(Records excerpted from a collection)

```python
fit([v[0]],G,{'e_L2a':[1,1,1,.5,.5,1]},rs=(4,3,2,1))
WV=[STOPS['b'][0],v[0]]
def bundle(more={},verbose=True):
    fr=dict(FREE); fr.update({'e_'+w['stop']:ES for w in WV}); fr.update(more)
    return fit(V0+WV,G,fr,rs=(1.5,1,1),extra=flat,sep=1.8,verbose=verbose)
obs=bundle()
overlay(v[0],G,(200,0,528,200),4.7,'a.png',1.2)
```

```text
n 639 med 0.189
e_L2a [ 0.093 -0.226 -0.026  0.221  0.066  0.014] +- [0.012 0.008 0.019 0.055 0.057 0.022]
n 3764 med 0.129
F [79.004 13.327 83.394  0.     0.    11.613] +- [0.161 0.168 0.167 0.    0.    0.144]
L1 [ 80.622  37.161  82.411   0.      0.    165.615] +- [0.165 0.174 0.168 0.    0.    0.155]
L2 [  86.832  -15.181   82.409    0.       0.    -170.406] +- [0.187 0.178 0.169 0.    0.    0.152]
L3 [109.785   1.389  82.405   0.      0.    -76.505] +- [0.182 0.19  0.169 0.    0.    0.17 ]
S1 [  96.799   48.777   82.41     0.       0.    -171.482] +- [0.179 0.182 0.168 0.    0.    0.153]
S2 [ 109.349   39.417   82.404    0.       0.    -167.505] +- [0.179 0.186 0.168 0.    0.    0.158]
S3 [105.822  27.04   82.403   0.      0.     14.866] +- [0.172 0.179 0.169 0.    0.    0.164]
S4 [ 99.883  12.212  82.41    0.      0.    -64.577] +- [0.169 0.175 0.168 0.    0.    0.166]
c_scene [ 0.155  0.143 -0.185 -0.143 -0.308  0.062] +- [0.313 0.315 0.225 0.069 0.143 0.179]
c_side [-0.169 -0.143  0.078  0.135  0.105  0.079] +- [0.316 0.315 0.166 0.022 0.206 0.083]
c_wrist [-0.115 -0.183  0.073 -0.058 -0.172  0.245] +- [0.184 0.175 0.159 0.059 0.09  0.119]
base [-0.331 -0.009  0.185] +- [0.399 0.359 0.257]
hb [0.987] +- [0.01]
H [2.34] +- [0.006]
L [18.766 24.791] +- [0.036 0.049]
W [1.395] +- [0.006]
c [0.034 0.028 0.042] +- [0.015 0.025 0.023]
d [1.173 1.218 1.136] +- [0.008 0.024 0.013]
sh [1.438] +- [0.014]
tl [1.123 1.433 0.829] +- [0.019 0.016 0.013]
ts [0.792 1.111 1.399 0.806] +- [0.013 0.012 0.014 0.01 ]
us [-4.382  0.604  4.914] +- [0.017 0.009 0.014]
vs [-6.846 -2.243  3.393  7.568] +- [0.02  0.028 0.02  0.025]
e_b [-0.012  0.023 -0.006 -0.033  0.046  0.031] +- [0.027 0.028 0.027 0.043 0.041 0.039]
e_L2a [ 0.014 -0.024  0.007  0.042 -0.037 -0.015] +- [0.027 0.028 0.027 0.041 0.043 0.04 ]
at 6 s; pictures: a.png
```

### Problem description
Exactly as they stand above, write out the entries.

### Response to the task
```python
fit([v[0]],G,{'e_L2a':[1,1,1,.5,.5,1]},rs=(4,3,2,1))
WV=[STOPS['b'][0],v[0]]
def bundle(more={},verbose=True):
    fr=dict(FREE); fr.update({'e_'+w['stop']:ES for w in WV}); fr.update(more)
    return fit(V0+WV,G,fr,rs=(1.5,1,1),extra=flat,sep=1.8,verbose=verbose)
obs=bundle()
overlay(v[0],G,(200,0,528,200),4.7,'a.png',1.2)
```

```text
n 639 med 0.189
e_L2a [ 0.093 -0.226 -0.026  0.221  0.066  0.014] +- [0.012 0.008 0.019 0.055 0.057 0.022]
n 3764 med 0.129
F [79.004 13.327 83.394  0.     0.    11.613] +- [0.161 0.168 0.167 0.    0.    0.144]
L1 [ 80.622  37.161  82.411   0.      0.    165.615] +- [0.165 0.174 0.168 0.    0.    0.155]
L2 [  86.832  -15.181   82.409    0.       0.    -170.406] +- [0.187 0.178 0.169 0.    0.    0.152]
L3 [109.785   1.389  82.405   0.      0.    -76.505] +- [0.182 0.19  0.169 0.    0.    0.17 ]
S1 [  96.799   48.777   82.41     0.       0.    -171.482] +- [0.179 0.182 0.168 0.    0.    0.153]
S2 [ 109.349   39.417   82.404    0.       0.    -167.505] +- [0.179 0.186 0.168 0.    0.    0.158]
S3 [105.822  27.04   82.403   0.      0.     14.866] +- [0.172 0.179 0.169 0.    0.    0.164]
S4 [ 99.883  12.212  82.41    0.      0.    -64.577] +- [0.169 0.175 0.168 0.    0.    0.166]
c_scene [ 0.155  0.143 -0.185 -0.143 -0.308  0.062] +- [0.313 0.315 0.225 0.069 0.143 0.179]
c_side [-0.169 -0.143  0.078  0.135  0.105  0.079] +- [0.316 0.315 0.166 0.022 0.206 0.083]
c_wrist [-0.115 -0.183  0.073 -0.058 -0.172  0.245] +- [0.184 0.175 0.159 0.059 0.09  0.119]
base [-0.331 -0.009  0.185] +- [0.399 0.359 0.257]
hb [0.987] +- [0.01]
H [2.34] +- [0.006]
L [18.766 24.791] +- [0.036 0.049]
W [1.395] +- [0.006]
c [0.034 0.028 0.042] +- [0.015 0.025 0.023]
d [1.173 1.218 1.136] +- [0.008 0.024 0.013]
sh [1.438] +- [0.014]
tl [1.123 1.433 0.829] +- [0.019 0.016 0.013]
ts [0.792 1.111 1.399 0.806] +- [0.013 0.012 0.014 0.01 ]
us [-4.382  0.604  4.914] +- [0.017 0.009 0.014]
vs [-6.846 -2.243  3.393  7.568] +- [0.02  0.028 0.02  0.025]
e_b [-0.012  0.023 -0.006 -0.033  0.046  0.031] +- [0.027 0.028 0.027 0.043 0.041 0.039]
e_L2a [ 0.014 -0.024  0.007  0.042 -0.037 -0.015] +- [0.027 0.028 0.027 0.041 0.043 0.04 ]
at 6 s; pictures: a.png
```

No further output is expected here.